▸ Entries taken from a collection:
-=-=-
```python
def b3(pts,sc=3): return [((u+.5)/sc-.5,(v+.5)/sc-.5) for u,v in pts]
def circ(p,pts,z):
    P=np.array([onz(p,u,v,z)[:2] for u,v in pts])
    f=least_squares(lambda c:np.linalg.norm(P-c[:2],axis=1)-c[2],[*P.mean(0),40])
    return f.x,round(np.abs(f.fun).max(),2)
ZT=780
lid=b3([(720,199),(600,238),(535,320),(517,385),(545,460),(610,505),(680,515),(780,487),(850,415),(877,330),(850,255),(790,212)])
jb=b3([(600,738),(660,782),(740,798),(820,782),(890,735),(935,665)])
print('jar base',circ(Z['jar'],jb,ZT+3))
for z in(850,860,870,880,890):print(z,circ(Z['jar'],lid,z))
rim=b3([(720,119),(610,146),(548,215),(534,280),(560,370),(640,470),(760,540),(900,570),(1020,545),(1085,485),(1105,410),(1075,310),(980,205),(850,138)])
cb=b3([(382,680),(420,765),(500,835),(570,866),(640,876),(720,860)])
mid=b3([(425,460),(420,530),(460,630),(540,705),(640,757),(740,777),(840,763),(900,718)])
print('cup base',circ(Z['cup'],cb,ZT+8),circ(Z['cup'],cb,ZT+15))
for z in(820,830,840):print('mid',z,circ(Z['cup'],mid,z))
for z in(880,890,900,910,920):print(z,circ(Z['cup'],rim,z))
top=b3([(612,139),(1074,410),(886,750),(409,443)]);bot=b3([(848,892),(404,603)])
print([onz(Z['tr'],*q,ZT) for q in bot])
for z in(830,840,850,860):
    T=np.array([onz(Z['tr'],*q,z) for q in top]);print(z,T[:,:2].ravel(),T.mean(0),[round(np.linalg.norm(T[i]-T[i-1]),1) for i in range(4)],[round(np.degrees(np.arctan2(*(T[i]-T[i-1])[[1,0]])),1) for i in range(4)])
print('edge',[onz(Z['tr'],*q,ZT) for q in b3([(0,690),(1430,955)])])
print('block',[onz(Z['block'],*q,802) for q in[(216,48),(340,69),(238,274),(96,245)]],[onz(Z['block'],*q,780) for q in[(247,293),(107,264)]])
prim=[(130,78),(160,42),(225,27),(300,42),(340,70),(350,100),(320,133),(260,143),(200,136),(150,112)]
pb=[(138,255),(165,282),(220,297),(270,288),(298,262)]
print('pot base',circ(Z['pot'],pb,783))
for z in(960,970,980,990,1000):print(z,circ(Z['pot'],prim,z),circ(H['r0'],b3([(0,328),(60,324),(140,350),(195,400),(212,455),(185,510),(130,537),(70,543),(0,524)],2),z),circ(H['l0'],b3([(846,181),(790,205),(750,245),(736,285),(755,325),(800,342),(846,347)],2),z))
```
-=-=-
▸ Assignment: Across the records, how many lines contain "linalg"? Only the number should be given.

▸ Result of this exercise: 2